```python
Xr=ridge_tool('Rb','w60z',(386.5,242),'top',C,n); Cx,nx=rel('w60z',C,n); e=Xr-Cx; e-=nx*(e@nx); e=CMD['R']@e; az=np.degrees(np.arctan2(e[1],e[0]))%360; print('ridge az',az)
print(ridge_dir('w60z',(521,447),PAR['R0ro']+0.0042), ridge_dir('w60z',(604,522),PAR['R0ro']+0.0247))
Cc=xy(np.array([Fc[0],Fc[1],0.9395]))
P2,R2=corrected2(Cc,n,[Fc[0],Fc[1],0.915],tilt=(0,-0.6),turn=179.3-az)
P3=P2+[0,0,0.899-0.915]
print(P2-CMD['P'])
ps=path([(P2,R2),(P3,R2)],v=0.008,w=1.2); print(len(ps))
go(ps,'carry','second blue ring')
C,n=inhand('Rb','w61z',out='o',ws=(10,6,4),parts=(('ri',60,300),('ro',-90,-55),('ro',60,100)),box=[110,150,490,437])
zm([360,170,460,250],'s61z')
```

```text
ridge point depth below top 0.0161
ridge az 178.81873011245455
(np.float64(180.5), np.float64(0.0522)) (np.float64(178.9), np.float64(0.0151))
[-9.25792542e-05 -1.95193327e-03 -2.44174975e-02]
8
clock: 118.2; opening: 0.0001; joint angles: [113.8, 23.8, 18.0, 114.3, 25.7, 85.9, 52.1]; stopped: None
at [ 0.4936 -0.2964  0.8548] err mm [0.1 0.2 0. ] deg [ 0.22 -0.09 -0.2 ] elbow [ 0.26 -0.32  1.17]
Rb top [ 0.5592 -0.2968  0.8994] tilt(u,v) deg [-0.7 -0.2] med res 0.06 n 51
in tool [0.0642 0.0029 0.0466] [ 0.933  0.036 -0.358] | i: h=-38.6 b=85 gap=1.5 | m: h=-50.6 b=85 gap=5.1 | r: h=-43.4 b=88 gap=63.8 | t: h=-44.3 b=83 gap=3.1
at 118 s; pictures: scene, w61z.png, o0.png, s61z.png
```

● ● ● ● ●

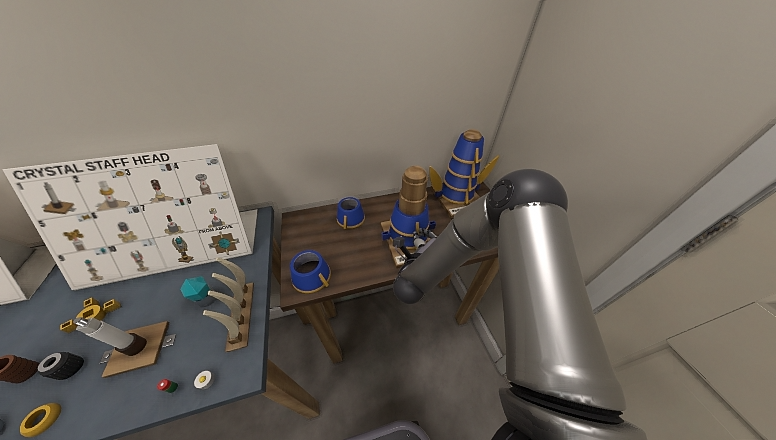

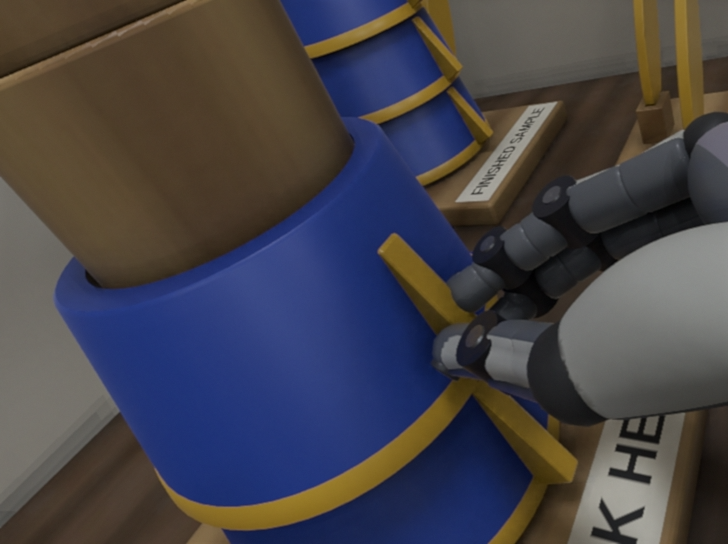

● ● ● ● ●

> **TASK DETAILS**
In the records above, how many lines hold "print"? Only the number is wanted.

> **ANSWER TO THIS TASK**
4